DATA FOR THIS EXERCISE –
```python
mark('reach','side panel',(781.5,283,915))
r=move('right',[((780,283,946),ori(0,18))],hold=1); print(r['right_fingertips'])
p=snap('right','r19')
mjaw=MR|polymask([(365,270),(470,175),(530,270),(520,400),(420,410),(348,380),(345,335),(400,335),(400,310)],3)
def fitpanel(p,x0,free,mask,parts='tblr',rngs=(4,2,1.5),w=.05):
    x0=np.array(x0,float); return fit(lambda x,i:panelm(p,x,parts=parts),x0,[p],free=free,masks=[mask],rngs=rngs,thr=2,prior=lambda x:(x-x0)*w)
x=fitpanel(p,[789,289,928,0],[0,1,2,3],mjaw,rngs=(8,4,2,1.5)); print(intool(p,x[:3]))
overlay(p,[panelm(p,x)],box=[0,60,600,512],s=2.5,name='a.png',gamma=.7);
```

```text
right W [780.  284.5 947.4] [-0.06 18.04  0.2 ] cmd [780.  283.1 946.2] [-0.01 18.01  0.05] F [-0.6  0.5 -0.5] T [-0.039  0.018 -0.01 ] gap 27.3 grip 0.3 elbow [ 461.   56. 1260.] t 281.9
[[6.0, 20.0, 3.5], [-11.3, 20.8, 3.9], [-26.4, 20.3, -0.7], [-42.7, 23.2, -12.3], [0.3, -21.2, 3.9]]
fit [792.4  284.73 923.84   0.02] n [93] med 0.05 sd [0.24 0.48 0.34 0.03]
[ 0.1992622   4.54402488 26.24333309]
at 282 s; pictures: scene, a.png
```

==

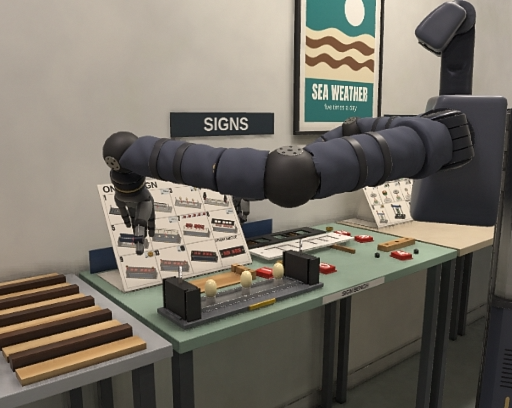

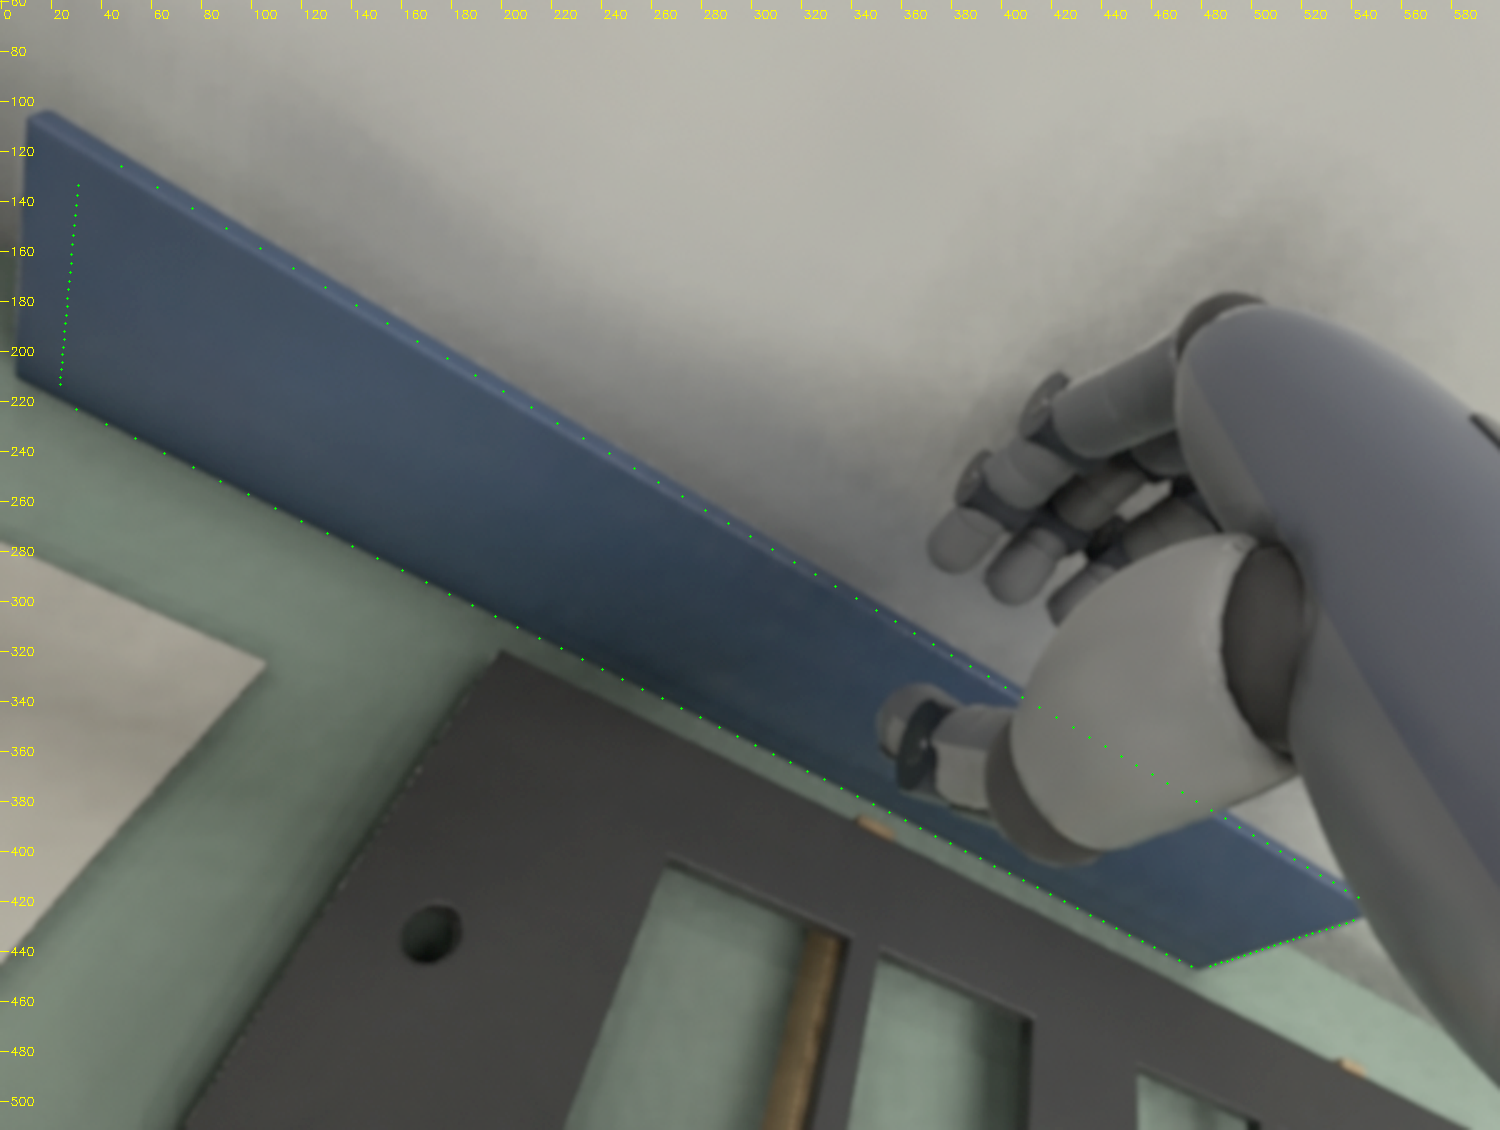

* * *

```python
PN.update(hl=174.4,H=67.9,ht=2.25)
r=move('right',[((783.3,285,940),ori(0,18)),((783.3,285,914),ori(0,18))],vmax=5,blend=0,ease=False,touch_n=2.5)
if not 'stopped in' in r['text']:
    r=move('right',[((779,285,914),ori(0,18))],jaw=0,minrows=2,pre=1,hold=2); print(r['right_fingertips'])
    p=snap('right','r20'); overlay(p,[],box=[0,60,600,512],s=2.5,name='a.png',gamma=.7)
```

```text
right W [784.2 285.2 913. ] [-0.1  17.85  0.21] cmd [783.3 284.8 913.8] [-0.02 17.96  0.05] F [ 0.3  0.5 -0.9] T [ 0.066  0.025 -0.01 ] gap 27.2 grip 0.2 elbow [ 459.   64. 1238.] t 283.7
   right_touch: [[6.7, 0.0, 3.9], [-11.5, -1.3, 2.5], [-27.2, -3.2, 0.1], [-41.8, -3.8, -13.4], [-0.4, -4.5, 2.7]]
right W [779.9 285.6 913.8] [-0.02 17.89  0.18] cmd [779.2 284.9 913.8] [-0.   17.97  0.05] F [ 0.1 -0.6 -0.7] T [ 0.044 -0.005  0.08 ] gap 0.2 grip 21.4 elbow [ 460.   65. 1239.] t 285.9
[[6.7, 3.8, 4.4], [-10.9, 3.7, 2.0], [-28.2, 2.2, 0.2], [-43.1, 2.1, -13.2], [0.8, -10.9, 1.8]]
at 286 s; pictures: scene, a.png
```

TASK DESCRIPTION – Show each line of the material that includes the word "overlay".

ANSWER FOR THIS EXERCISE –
overlay(p,[panelm(p,x)],box=[0,60,600,512],s=2.5,name='a.png',gamma=.7);
    p=snap('right','r20'); overlay(p,[],box=[0,60,600,512],s=2.5,name='a.png',gamma=.7)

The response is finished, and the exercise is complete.